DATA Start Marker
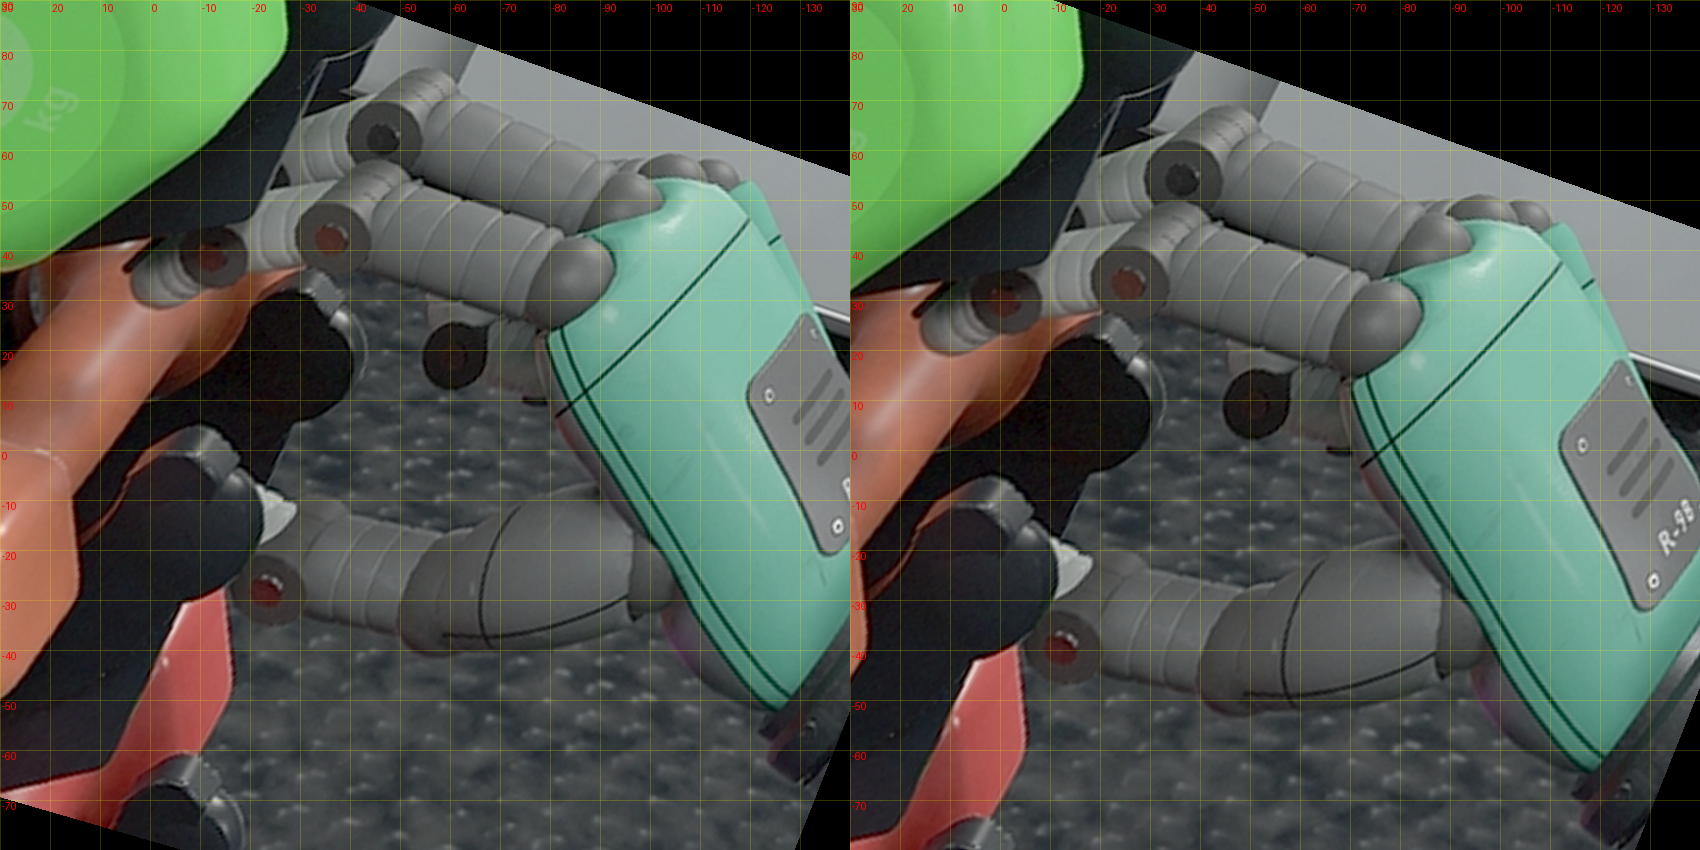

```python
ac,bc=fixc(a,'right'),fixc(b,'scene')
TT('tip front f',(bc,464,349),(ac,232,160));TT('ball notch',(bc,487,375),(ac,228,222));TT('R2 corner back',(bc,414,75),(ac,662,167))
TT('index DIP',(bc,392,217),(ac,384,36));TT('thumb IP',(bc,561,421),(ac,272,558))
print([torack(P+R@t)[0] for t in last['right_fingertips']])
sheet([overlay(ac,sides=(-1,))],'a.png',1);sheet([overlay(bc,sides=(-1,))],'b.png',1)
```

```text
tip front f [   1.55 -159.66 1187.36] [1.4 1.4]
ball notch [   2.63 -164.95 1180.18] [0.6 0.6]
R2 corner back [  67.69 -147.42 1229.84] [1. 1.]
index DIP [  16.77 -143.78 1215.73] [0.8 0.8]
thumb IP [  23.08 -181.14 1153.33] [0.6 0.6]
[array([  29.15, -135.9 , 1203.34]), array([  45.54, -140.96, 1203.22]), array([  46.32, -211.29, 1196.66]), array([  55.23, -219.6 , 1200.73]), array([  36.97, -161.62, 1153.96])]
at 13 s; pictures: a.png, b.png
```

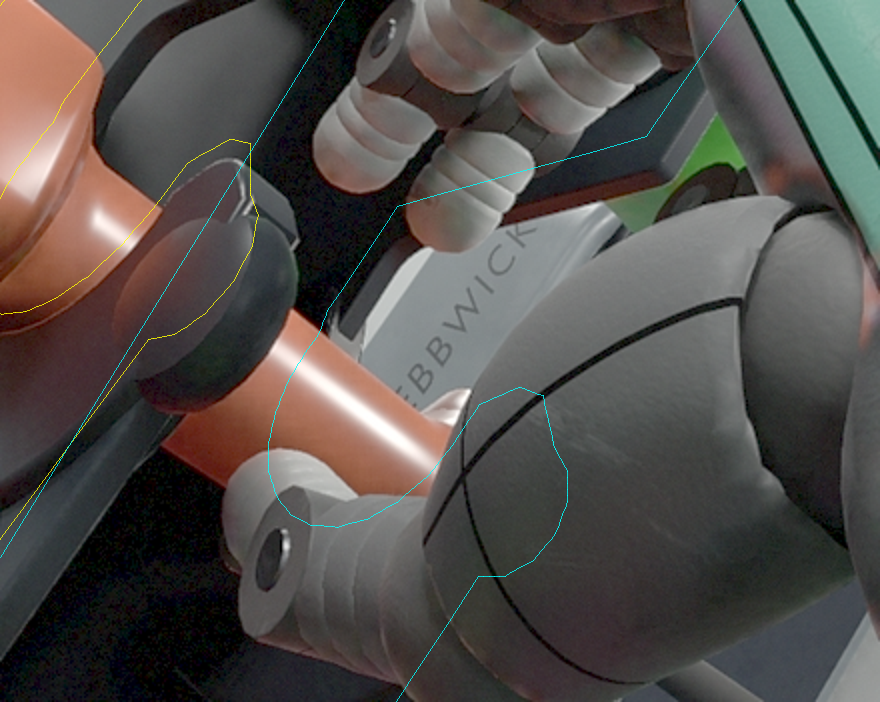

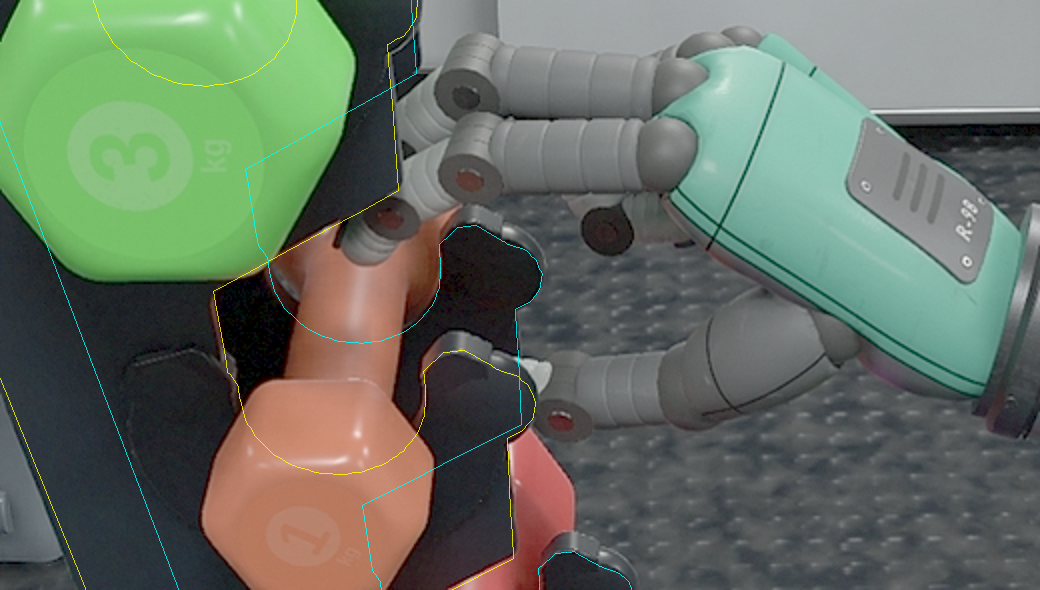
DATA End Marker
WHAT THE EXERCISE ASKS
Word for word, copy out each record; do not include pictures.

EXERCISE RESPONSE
```python
ac,bc=fixc(a,'right'),fixc(b,'scene')
TT('tip front f',(bc,464,349),(ac,232,160));TT('ball notch',(bc,487,375),(ac,228,222));TT('R2 corner back',(bc,414,75),(ac,662,167))
TT('index DIP',(bc,392,217),(ac,384,36));TT('thumb IP',(bc,561,421),(ac,272,558))
print([torack(P+R@t)[0] for t in last['right_fingertips']])
sheet([overlay(ac,sides=(-1,))],'a.png',1);sheet([overlay(bc,sides=(-1,))],'b.png',1)
```

```text
tip front f [   1.55 -159.66 1187.36] [1.4 1.4]
ball notch [   2.63 -164.95 1180.18] [0.6 0.6]
R2 corner back [  67.69 -147.42 1229.84] [1. 1.]
index DIP [  16.77 -143.78 1215.73] [0.8 0.8]
thumb IP [  23.08 -181.14 1153.33] [0.6 0.6]
[array([  29.15, -135.9 , 1203.34]), array([  45.54, -140.96, 1203.22]), array([  46.32, -211.29, 1196.66]), array([  55.23, -219.6 , 1200.73]), array([  36.97, -161.62, 1153.96])]
at 13 s; pictures: a.png, b.png
```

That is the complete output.